You know you’re a suburbanite if you’ve ever woken up with a start in the middle of the night between Nov. 1 and April 1 and realized that you forgot to pull the car in the driveway.

You also know you’re a suburbanite if you’ve walked out to the street on a warm, sunny morning and seen a piece of paper under your windshield wiper left for you by a police officer.

It didn’t matter that your air conditioner was running at the time or that the weather forecast called for overnight lows in the 60s for the next week or that you were getting up early to play 18 holes and then go to the beach: Several towns and villages want the streets clear so that their plows and salters can do their job in the event of a snowstorm so they ban overnight parking during that five-month period.

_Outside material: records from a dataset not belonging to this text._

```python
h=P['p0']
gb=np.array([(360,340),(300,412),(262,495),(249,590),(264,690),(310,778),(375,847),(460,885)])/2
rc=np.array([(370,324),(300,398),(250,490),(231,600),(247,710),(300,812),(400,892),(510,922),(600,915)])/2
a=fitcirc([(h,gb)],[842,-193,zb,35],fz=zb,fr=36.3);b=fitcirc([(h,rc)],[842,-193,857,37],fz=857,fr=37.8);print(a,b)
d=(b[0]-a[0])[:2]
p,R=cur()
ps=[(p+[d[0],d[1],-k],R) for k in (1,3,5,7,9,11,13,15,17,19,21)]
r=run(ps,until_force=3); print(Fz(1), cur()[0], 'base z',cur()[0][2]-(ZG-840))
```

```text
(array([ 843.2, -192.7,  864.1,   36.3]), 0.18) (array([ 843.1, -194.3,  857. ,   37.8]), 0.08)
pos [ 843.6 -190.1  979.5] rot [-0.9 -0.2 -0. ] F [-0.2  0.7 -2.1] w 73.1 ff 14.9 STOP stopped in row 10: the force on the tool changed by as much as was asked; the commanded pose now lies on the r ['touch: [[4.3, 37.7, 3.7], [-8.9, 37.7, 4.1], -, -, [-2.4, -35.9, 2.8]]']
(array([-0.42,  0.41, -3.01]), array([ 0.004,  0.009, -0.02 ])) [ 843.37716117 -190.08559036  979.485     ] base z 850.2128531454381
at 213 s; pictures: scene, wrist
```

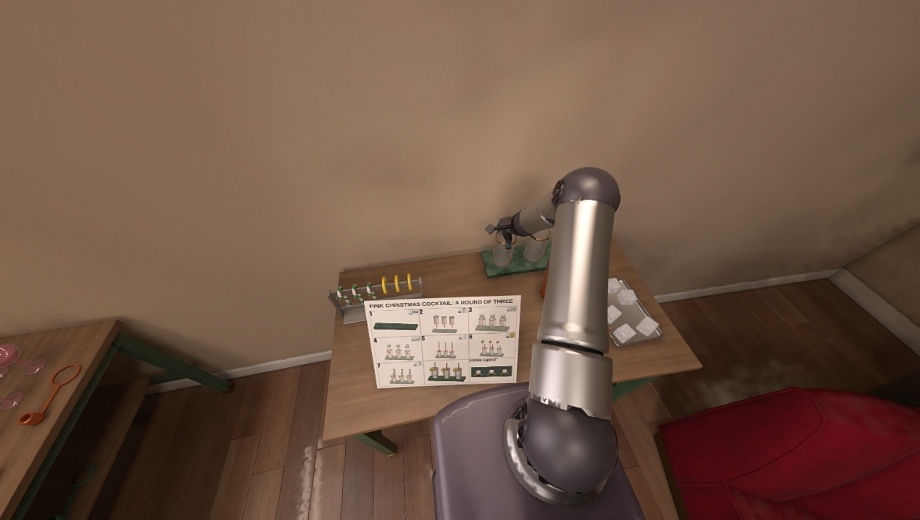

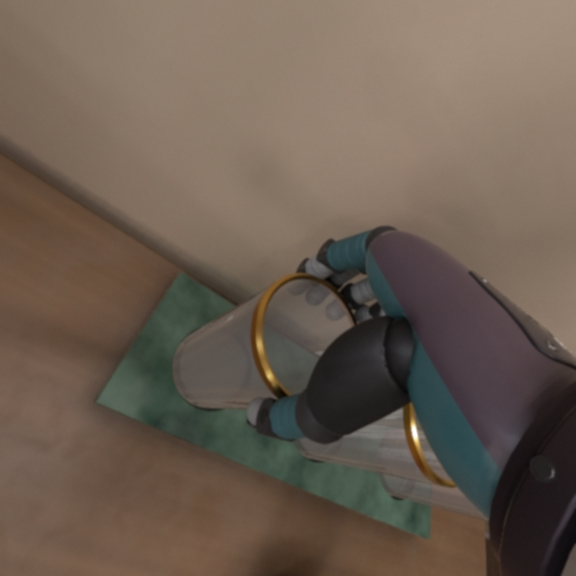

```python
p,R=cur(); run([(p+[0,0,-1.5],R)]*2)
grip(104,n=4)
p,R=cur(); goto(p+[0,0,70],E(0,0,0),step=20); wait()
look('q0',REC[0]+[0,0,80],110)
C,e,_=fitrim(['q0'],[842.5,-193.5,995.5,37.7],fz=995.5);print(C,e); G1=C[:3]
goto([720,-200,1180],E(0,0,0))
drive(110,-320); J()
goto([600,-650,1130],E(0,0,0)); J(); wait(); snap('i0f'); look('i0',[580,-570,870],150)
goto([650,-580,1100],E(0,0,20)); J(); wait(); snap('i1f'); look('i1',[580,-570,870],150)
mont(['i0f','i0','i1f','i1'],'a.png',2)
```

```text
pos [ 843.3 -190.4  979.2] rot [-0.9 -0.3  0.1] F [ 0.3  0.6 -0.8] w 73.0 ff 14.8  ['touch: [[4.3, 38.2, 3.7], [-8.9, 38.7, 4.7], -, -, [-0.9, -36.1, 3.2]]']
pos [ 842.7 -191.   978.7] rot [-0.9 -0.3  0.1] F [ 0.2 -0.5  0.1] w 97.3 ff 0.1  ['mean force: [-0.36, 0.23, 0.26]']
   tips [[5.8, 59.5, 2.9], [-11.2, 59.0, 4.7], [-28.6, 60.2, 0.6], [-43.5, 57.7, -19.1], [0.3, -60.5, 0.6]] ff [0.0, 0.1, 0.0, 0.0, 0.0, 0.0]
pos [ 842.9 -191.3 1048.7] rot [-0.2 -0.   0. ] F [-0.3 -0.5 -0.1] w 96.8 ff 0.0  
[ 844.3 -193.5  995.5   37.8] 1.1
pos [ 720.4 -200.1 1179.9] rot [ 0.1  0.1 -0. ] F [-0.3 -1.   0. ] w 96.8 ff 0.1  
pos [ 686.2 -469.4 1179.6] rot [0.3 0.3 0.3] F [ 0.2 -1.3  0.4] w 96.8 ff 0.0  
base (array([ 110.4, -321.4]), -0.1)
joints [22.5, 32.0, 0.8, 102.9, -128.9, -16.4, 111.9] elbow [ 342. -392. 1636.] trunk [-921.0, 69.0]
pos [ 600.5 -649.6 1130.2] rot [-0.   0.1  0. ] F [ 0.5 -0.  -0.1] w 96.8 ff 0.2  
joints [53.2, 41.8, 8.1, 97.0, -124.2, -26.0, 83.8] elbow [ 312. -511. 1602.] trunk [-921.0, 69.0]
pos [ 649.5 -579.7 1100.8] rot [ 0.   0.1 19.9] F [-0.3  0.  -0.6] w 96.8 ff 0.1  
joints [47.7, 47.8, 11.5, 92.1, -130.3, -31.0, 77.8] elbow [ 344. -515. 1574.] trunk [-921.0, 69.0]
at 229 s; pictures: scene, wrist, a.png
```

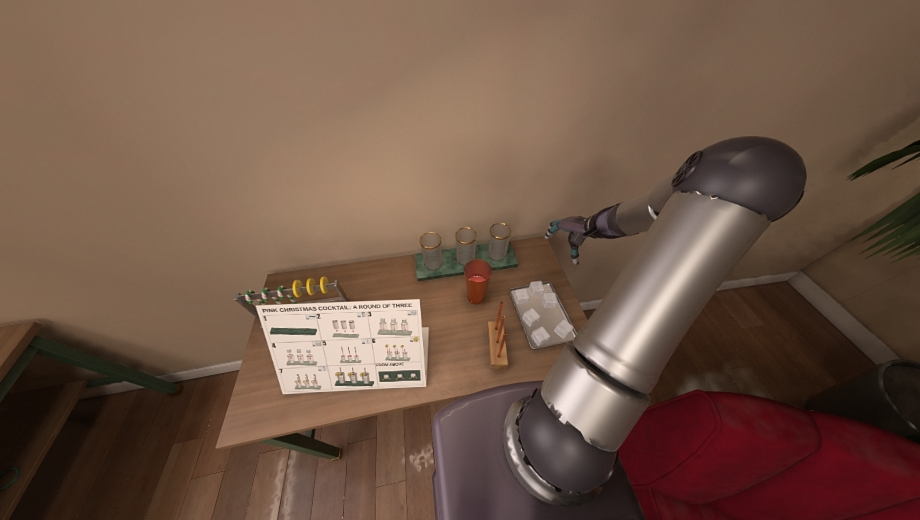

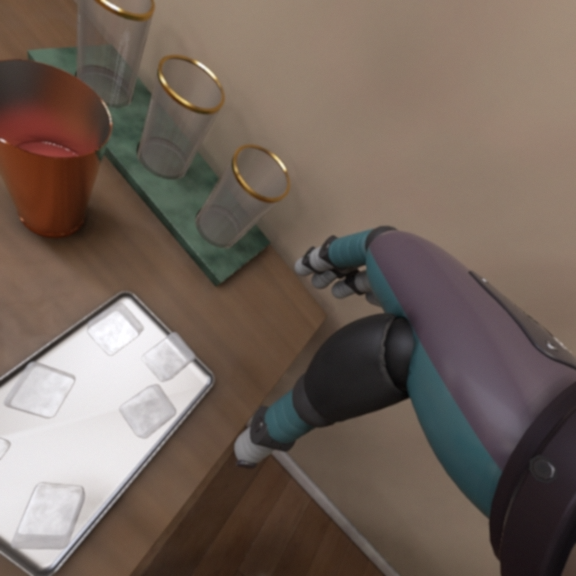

The fact that they happen to make hundreds of thousands of dollars in revenue by ticketing vehicles that don’t comply, even when THERE IS NOT A SNOWBALL’S CHANCE IN YOU-KNOW-WHERE OF SNOW, is just a coincidence.

Happily, those days may be coming to an end. And the village of Kenmore is leading the way.

[Related: When Buffalo parking bans become effective]

This is not to say that Kenmore was the first or only municipality to finally realize that holding fast to an arbitrary parking ban season was a mistake. By March of this year, it became clear that winter was never going to make a serious appearance and several municipalities ended their bans weeks before April 1.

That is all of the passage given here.